In total, 2,472 coronary lesions were treated. Inclusion criteria were broad, reflecting routine clinical practice, without limitations regarding type of coronary vessel, lesion length or number of treated lesions. Patient conditions known as ‘off-label indications’, including acute coronary syndromes, saphenous vein grafts and previously treated lesions were also included in the trial.
The primary endpoint of the study was non-inferiority of the composite of cardiac death, myocardial infarction, and clinically driven target vessel revascularization at nine months follow-up.

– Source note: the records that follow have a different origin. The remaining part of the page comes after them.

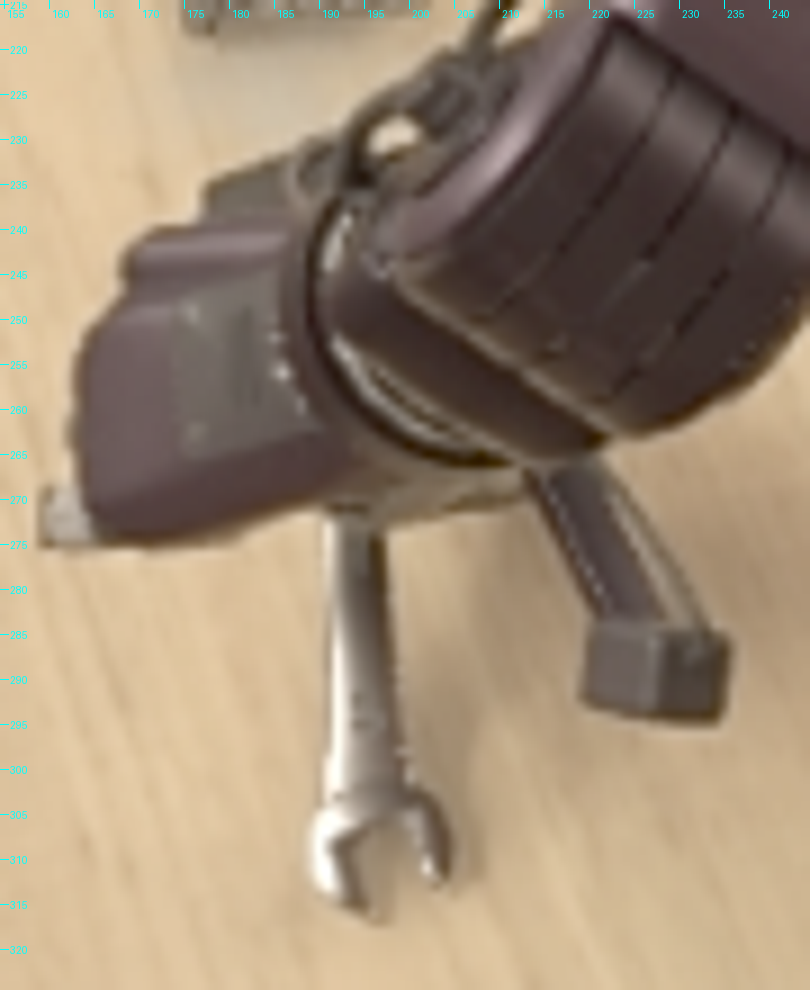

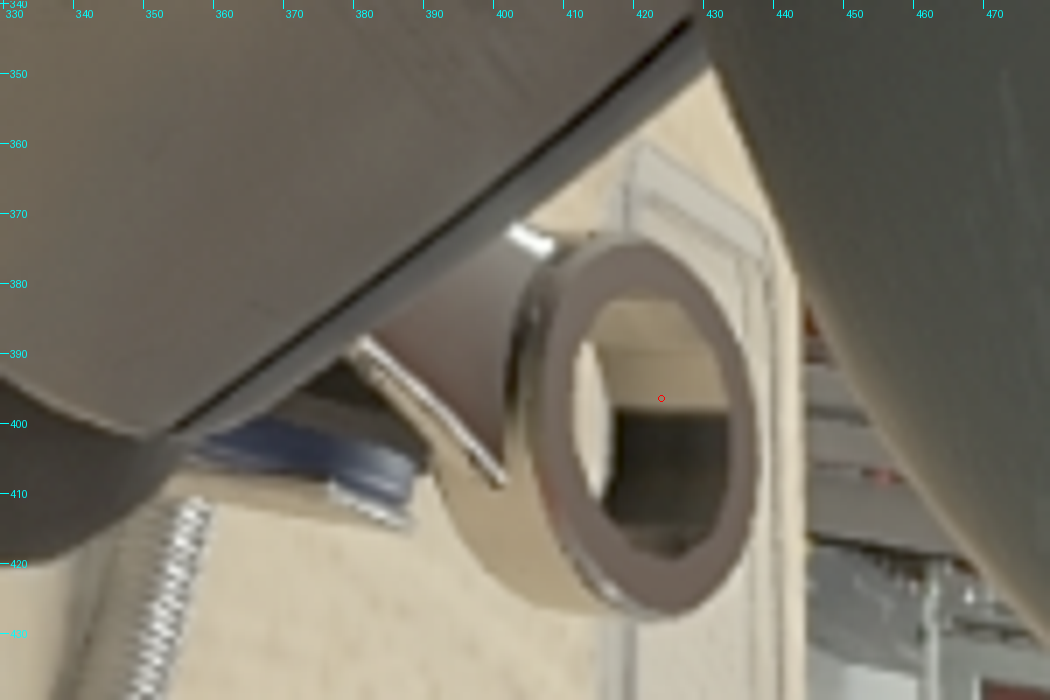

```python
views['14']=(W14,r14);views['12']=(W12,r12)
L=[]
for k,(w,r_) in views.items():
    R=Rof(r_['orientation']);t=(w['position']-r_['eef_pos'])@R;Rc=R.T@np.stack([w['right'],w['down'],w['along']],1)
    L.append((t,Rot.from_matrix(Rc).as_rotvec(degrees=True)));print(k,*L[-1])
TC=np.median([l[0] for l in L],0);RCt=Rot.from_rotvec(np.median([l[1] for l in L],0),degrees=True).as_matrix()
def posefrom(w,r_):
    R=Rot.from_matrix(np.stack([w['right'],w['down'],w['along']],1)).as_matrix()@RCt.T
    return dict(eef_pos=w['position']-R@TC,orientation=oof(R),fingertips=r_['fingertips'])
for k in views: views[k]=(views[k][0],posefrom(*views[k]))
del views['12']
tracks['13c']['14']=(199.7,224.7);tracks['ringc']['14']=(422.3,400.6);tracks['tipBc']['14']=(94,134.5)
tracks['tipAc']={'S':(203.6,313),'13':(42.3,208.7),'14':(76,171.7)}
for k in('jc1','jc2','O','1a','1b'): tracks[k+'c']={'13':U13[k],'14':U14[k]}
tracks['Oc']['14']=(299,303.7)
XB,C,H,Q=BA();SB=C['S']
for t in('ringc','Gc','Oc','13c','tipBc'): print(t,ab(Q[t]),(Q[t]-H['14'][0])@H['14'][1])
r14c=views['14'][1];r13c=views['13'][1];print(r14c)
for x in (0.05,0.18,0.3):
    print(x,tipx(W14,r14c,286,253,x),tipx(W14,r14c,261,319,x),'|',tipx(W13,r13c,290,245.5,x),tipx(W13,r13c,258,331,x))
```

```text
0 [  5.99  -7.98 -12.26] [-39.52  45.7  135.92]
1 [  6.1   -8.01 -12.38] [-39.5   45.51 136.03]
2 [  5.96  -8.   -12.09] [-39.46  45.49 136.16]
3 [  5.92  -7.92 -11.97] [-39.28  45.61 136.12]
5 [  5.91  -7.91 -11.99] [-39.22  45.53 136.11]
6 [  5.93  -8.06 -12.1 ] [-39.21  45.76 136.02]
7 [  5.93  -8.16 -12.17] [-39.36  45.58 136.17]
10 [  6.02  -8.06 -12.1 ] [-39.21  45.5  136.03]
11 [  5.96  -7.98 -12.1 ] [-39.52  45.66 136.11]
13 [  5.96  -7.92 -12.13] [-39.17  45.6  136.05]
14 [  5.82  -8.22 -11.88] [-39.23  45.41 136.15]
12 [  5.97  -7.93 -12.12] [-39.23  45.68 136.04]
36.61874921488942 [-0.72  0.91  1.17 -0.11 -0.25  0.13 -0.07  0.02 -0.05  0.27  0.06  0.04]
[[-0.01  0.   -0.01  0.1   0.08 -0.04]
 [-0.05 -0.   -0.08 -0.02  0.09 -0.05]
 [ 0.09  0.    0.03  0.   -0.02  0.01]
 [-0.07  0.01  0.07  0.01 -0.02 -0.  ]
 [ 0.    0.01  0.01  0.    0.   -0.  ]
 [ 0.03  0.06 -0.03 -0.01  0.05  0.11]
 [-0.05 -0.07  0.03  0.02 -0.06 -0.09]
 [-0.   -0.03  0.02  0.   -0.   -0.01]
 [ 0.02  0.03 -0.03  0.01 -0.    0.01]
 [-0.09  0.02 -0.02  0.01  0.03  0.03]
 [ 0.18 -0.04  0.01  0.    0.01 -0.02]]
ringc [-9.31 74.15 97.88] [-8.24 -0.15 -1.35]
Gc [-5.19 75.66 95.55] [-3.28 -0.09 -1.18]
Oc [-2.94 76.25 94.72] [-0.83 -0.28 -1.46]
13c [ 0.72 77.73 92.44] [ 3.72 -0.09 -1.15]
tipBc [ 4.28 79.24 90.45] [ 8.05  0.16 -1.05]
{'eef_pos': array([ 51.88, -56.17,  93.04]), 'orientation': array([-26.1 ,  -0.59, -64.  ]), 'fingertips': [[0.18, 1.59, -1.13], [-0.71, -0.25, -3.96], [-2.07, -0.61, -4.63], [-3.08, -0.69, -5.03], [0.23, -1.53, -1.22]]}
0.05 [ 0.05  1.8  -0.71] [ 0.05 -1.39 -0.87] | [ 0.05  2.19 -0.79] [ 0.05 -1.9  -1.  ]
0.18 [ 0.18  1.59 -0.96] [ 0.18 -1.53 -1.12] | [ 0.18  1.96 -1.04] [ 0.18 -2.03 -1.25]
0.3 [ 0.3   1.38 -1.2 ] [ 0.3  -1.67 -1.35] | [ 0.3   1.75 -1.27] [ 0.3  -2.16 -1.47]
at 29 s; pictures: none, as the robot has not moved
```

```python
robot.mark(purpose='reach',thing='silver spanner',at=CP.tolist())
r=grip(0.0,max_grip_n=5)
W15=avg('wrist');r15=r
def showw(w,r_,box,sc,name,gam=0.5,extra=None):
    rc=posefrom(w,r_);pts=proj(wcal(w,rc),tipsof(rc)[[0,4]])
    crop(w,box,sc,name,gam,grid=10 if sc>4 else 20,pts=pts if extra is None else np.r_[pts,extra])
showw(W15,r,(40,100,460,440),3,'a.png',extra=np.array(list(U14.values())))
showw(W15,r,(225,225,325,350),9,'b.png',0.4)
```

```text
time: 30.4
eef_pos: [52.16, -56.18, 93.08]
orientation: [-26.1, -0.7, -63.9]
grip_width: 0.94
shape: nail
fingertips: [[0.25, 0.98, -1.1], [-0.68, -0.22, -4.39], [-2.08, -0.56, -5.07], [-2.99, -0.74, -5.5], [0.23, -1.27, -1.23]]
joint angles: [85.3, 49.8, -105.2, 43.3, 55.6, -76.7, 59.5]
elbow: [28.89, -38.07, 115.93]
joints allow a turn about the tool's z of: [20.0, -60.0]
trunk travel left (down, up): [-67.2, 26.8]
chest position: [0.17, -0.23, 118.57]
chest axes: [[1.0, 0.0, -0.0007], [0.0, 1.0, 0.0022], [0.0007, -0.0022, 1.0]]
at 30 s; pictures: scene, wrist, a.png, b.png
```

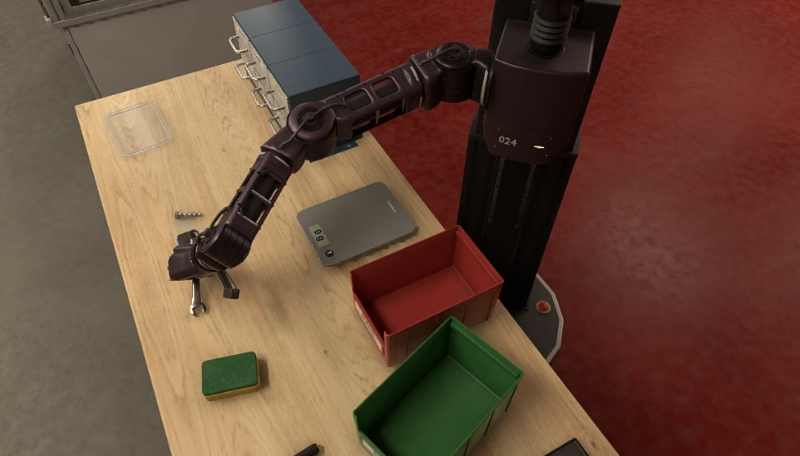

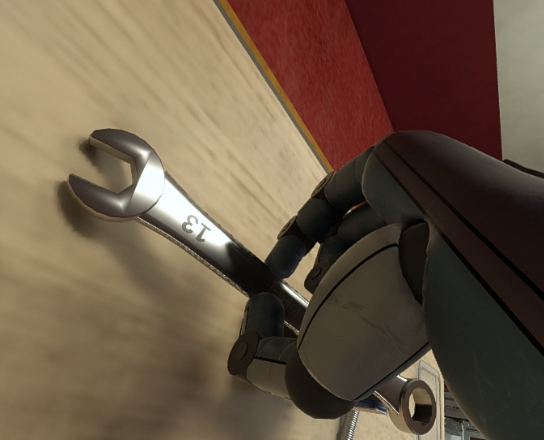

In addition, 25% of all patients were randomly assigned to undergo angiographic follow-up at nine months. The principal endpoint of the pre-specified angiographic sub-group was in-stent percent diameter stenosis at nine months.
During the first nine months, 9.2% of patients receiving the Biosensors DES, and 10.5% of patients given the Cypher DES experienced a clinical adverse event that could be included in the primary composite endpoint, thus demonstrating that the Biosensors stent was non-inferior to the Cypher stent. A favorable trend towards the Biosensors stent was non-significant at the nine months follow-up endpoint.
As anticipated, clinical event rates were higher in Leaders compared with previous DES trials performed in patients with only on-label indications, because the Leaders trial design permitted inclusion of any patient eligible for PCI, said Biosensors. As a result, rates of death, myocardial infarction and stent thrombosis were similar for both stent types, but were 2.6% higher when compared to the earlier, less inclusive trials.